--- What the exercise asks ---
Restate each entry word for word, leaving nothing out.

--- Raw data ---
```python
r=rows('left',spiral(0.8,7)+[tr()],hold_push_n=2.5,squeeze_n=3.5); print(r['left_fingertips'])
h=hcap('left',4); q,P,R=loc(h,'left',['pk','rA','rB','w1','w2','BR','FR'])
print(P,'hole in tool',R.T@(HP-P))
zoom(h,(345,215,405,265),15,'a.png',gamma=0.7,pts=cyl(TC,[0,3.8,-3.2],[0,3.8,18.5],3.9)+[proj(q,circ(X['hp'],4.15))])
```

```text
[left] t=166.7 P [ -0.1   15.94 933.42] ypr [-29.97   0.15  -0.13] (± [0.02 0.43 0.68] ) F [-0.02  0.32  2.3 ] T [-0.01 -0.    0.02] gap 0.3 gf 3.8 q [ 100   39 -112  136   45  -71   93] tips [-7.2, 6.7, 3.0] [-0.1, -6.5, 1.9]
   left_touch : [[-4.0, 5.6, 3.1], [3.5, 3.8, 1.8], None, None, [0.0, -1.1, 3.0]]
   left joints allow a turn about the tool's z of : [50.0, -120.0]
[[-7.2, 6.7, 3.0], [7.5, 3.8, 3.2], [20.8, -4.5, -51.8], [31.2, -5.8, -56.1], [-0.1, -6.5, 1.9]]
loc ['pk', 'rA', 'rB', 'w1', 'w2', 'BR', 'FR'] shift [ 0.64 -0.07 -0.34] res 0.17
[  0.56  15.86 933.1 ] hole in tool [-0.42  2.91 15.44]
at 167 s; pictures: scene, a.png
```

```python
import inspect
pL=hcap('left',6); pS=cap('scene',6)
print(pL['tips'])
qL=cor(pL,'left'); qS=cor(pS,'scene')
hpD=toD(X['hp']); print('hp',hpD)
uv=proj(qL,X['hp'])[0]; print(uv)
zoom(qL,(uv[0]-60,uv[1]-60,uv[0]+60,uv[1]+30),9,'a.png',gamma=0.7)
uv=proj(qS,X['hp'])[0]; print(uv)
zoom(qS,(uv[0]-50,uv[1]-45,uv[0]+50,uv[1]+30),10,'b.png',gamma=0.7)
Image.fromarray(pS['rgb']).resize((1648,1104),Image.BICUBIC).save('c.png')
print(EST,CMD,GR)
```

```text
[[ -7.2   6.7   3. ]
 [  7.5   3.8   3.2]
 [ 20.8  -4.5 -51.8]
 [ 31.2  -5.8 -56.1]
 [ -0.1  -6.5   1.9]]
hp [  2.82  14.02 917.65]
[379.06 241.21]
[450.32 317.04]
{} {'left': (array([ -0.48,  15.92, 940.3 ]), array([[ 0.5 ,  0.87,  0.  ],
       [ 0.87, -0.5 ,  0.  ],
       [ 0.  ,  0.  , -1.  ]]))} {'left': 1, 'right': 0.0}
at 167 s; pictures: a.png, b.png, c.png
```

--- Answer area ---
```python
r=rows('left',spiral(0.8,7)+[tr()],hold_push_n=2.5,squeeze_n=3.5); print(r['left_fingertips'])
h=hcap('left',4); q,P,R=loc(h,'left',['pk','rA','rB','w1','w2','BR','FR'])
print(P,'hole in tool',R.T@(HP-P))
zoom(h,(345,215,405,265),15,'a.png',gamma=0.7,pts=cyl(TC,[0,3.8,-3.2],[0,3.8,18.5],3.9)+[proj(q,circ(X['hp'],4.15))])
```

```text
[left] t=166.7 P [ -0.1   15.94 933.42] ypr [-29.97   0.15  -0.13] (± [0.02 0.43 0.68] ) F [-0.02  0.32  2.3 ] T [-0.01 -0.    0.02] gap 0.3 gf 3.8 q [ 100   39 -112  136   45  -71   93] tips [-7.2, 6.7, 3.0] [-0.1, -6.5, 1.9]
   left_touch : [[-4.0, 5.6, 3.1], [3.5, 3.8, 1.8], None, None, [0.0, -1.1, 3.0]]
   left joints allow a turn about the tool's z of : [50.0, -120.0]
[[-7.2, 6.7, 3.0], [7.5, 3.8, 3.2], [20.8, -4.5, -51.8], [31.2, -5.8, -56.1], [-0.1, -6.5, 1.9]]
loc ['pk', 'rA', 'rB', 'w1', 'w2', 'BR', 'FR'] shift [ 0.64 -0.07 -0.34] res 0.17
[  0.56  15.86 933.1 ] hole in tool [-0.42  2.91 15.44]
at 167 s; pictures: scene, a.png
```

```python
import inspect
pL=hcap('left',6); pS=cap('scene',6)
print(pL['tips'])
qL=cor(pL,'left'); qS=cor(pS,'scene')
hpD=toD(X['hp']); print('hp',hpD)
uv=proj(qL,X['hp'])[0]; print(uv)
zoom(qL,(uv[0]-60,uv[1]-60,uv[0]+60,uv[1]+30),9,'a.png',gamma=0.7)
uv=proj(qS,X['hp'])[0]; print(uv)
zoom(qS,(uv[0]-50,uv[1]-45,uv[0]+50,uv[1]+30),10,'b.png',gamma=0.7)
Image.fromarray(pS['rgb']).resize((1648,1104),Image.BICUBIC).save('c.png')
print(EST,CMD,GR)
```

```text
[[ -7.2   6.7   3. ]
 [  7.5   3.8   3.2]
 [ 20.8  -4.5 -51.8]
 [ 31.2  -5.8 -56.1]
 [ -0.1  -6.5   1.9]]
hp [  2.82  14.02 917.65]
[379.06 241.21]
[450.32 317.04]
{} {'left': (array([ -0.48,  15.92, 940.3 ]), array([[ 0.5 ,  0.87,  0.  ],
       [ 0.87, -0.5 ,  0.  ],
       [ 0.  ,  0.  , -1.  ]]))} {'left': 1, 'right': 0.0}
at 167 s; pictures: a.png, b.png, c.png
```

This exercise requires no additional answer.